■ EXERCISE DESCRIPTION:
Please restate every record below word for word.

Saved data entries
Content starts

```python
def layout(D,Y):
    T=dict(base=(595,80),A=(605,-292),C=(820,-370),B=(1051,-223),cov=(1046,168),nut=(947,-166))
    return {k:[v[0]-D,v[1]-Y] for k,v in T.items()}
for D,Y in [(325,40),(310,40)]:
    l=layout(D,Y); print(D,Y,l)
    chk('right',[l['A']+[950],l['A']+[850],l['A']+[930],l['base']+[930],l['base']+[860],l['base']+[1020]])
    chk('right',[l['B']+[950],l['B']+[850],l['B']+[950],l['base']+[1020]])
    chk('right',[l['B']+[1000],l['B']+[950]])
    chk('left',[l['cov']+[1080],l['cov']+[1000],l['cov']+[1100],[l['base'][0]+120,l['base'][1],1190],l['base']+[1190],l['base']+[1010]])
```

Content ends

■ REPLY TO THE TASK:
```python
def layout(D,Y):
    T=dict(base=(595,80),A=(605,-292),C=(820,-370),B=(1051,-223),cov=(1046,168),nut=(947,-166))
    return {k:[v[0]-D,v[1]-Y] for k,v in T.items()}
for D,Y in [(325,40),(310,40)]:
    l=layout(D,Y); print(D,Y,l)
    chk('right',[l['A']+[950],l['A']+[850],l['A']+[930],l['base']+[930],l['base']+[860],l['base']+[1020]])
    chk('right',[l['B']+[950],l['B']+[850],l['B']+[950],l['base']+[1020]])
    chk('right',[l['B']+[1000],l['B']+[950]])
    chk('left',[l['cov']+[1080],l['cov']+[1000],l['cov']+[1100],[l['base'][0]+120,l['base'][1],1190],l['base']+[1190],l['base']+[1010]])
```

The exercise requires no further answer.